Tablets are complex systems and the behaviour of disordered particulates under pressure is still far from being well understood, especially with high-speed compression cycles similar to presses used in industry. Manufacturing problems are usually discovered towards the end of the development process when high speed compression runs are studied for the first time. The use of a compaction simulator in the early stage of development is a significant benefit for the product development process. Since tablets are particulate materials, their physical aspects have much in common with the problems, which are studied by other engineering sciences and reflect the interdisciplinary character of the research field.
In the pharmaceutical process of tablet production, wet granulation is commonly applied to powder mixtures in order to improve powder characteristics, such as flow and compressibility. The desired granulate properties are controlled by a combination of formulation design (choosing the starting material and liquid according to its properties) and process design (choosing the type of granulator and the operating parameters).
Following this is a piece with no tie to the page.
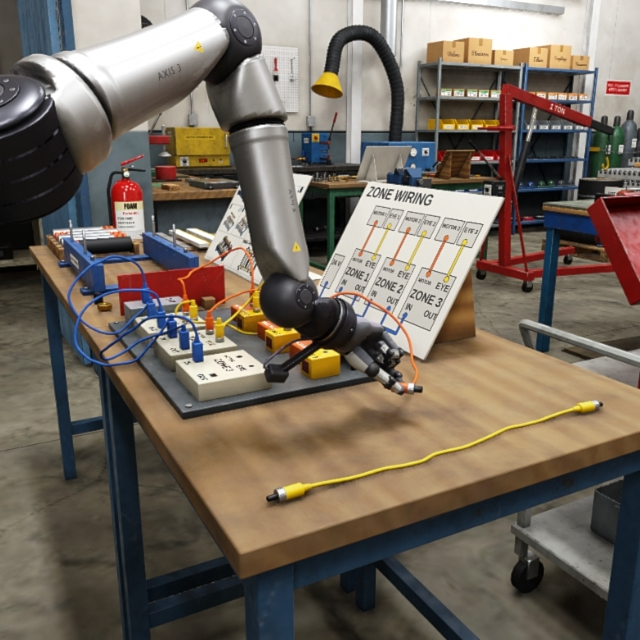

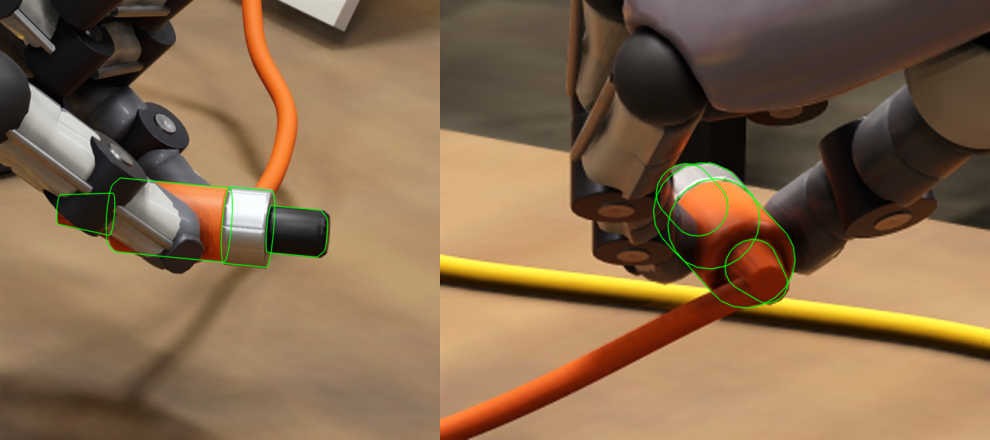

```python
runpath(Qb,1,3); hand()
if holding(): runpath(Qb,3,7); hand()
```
Changing the formulation and/or the process is followed by a high number of experiments based on the “trial and error principle”.

The compaction simulator allows simulating mechanically a multi station rotary tablet press, on the basis of the dwell time, of the material to be compressed. A tablet formulation is usually developed using slow (large dwell time) single station tablet presses and is afterwards transferred to a high speed tableting machine with a small dwell time of the material to be compressed. In fact, up to now scale-up of the tableting process is still an empirical process. Furthermore, the tablet presses are running with increasing capacities (e.g., one million tablets per hour) and not every tablet formulation is capable for high speed tabletting. The key is to search for mathematical models, which are able to predict the performance of a tablet formulation.

Special focus will be spent on excipients exhibiting different polymorphic modifications and recently obtained results confirm the importance of particle shape and surface of the particulate system during tablet formation. Many problems are discovered during high-speed tableting, such as adhesion and insufficient tablet strength due to the decreasing dwell time. These critical steps will be analyzed and the formulations will be optimized by the application of percolation theory. Further research work is aimed to follow this direction.